Вокруг них кружились пары, и люди подпевали глупые слова песенки. Отец грании и Бриджит, вместо того чтобы пуститься вдогонку за своей женой, увлеченно беседовал с Синьорой. Казалось, они готовы вот-вот закружиться в танце. Отец Барри, вместо того чтобы озираться по сторонам, разговаривал со своей женой, будто она воскресла для него после долгого небытия. Бриджит, вместо того чтобы мучиться в короткой обтягивающей юбке, была в свободном алом платье и в танце обнимала за шею молодого человека, словно опасаясь, как бы он не сбежал. Грания опиралась на руку Тони, этого старого-старого мужчины. Они не танцевали. Они собирались пожениться, и Фиона уже была приглашена на свадьбу.
Фиона подумала о том, как здорово наконец стать взрослой. Все, что произошло сегодня, сотворила не она, но она стала очень важной частью того, что случилось.
VIAGGIO
— Зачем мы приглашаем на нашу свадьбу мистера Данна? — допытывался Лу.
— Потому что так будет лучше для Синьоры. Ей не с кем идти.
— Неужели у нее вообще никого нет? В конце концов, она ведь живет вместе с твоей семьей!
— Ты прекрасно понимаешь, что я имею в виду. — Сьюзи была непреклонна.
— Значит, мы и его жену должны позвать? Список гостей пухнет с каждой минутой. А ты знаешь, что мы потратим по семнадцать фунтов на голову, и это не считая выпивки.
— Разумеется, звать его жену мы не станем. У тебя что, совсем мозги размякли? — сказала Сьюзи, и на ее лице появилось выражение, которое совсем не понравилось Лу.

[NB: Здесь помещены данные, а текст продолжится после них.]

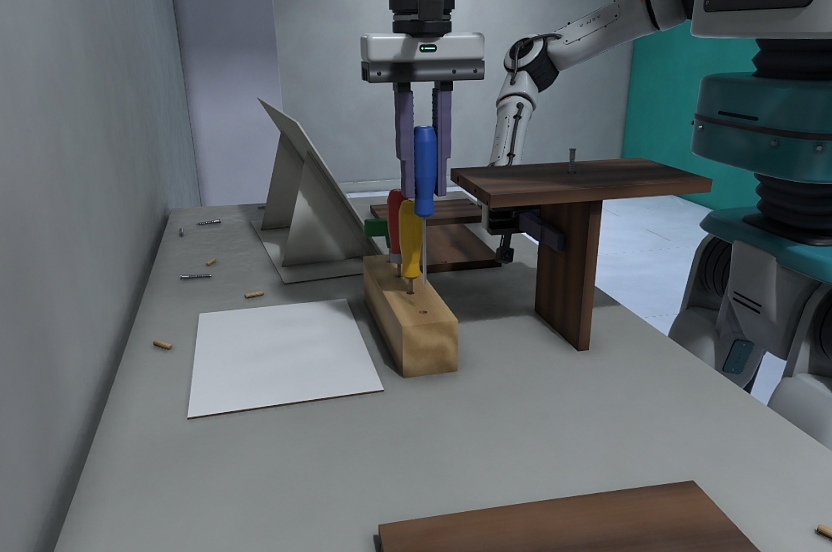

Оно могло означать следующее: «Неужели я выхожу замуж за бесчувственного, толстокожего носорога?»
— Ну, конечно, жену звать не будем, — поспешил поправиться он. — Я, наверное, просто задумался о чем-то другом, вот и все.
— Ты хочешь пригласить еще кого-нибудь со своей стороны? — спросила Сьюзи.

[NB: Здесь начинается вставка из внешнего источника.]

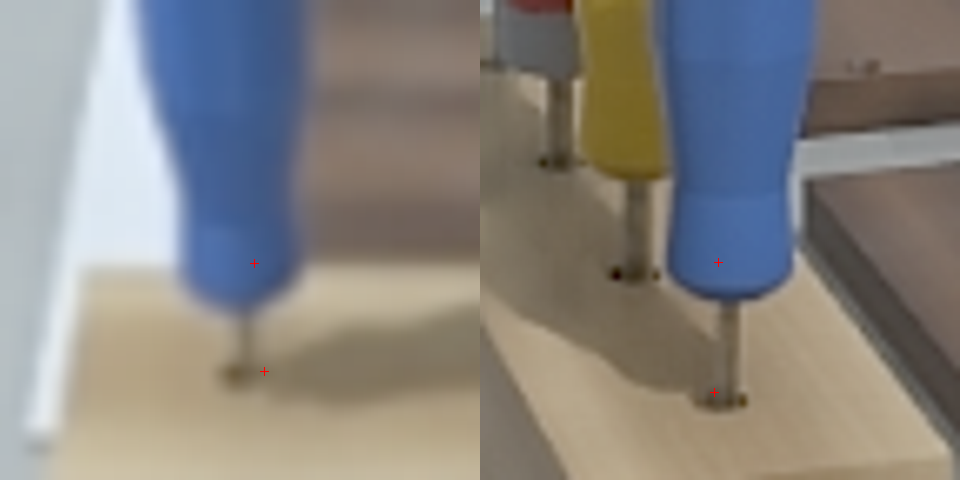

— Нет-нет! Ведь все с наших курсов — так считай, что они с моей стороны, они же отправляются с нами и в свадебное путешествие, — сияя от восторга, заявил Лу.
Сьюзи закатила глаза.
— Да уж, свадебное путешествие в компании с половиной Дублина!

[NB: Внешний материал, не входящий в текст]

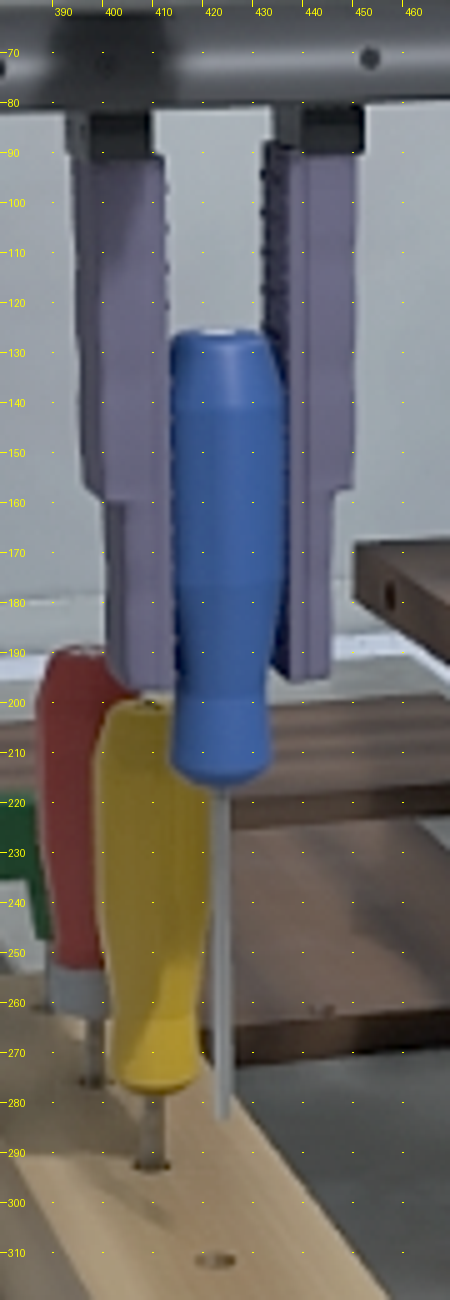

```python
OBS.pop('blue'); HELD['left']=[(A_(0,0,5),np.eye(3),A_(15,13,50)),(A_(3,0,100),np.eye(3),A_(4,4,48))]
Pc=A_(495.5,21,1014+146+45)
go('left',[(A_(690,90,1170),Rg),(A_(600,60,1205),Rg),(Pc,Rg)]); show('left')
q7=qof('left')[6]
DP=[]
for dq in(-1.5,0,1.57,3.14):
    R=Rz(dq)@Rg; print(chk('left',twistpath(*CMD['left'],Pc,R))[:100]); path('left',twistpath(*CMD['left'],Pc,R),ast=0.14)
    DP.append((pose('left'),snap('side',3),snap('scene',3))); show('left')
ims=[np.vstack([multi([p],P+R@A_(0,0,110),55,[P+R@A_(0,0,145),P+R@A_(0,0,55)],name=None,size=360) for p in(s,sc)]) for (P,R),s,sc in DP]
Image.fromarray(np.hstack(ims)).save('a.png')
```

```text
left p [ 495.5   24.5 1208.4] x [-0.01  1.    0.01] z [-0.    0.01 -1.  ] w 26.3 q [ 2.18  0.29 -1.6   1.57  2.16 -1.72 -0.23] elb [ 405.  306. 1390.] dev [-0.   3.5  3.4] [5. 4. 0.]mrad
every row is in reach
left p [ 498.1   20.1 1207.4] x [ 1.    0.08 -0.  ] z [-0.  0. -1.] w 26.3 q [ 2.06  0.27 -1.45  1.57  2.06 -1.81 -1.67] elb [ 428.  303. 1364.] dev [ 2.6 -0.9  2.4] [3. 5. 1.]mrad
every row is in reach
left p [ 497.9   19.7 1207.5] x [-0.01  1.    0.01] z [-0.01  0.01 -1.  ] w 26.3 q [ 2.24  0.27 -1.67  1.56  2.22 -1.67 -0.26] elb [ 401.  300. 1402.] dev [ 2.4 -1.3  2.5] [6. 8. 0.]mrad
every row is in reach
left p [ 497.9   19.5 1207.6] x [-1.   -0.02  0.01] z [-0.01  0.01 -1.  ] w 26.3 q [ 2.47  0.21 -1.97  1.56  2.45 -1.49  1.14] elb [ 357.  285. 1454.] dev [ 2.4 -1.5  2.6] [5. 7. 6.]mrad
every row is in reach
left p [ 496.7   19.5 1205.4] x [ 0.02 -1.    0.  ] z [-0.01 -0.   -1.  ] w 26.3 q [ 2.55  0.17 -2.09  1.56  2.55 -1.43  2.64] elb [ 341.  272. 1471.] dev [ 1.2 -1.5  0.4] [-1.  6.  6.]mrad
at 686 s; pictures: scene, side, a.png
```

— Значит, вы просто-напросто зарегистрируетесь в муниципальной конторе? Понятно… — проговорила Нелл Данн, когда Грания сообщила ей дату своей свадьбы.
— С нашей стороны было бы лицемерием венчаться в церкви, ведь ни я, ни Тони туда отродясь не ходили. — В ответ на это Нелл лишь пожала плечами. — Мама, ты ведь придешь на регистрацию, правда? — В голосе Грании звучала тревога.
— Разумеется, приду. А почему ты спрашиваешь?
— Ну-у, потому что… видишь ли…
— В чем дело, Грания? Я же сказала тебе, что приду.
— Ты ушла с той школьной вечеринки, когда она еще не успела начаться, а ведь для отца этот вечер имел такое большое значение. Ты не едешь вместе с ним в Италию…
— Меня туда никто не приглашал, — холодно отрезала Нелл Данн.
— А что, в этот ваш вояж в Рим и Флоренцию может отправиться кто угодно? — спросила Берни Даффи у своей дочери Лиззи.
— Нет, мама, к сожалению, в Италию едут только учащиеся вечерних курсов, — извиняющимся тоном проговорила девушка.
— Но разве они не заинтересованы в том, чтобы поехало как можно больше народу? Хотя бы для того, чтобы заполнить пустующие места в гостиничных номерах? — На вечеринке в честь вечерних курсов Берни, по ее собственным словам, отлично повеселилась и думала, что поездка в Италию будет чем-то вроде продолжения festa.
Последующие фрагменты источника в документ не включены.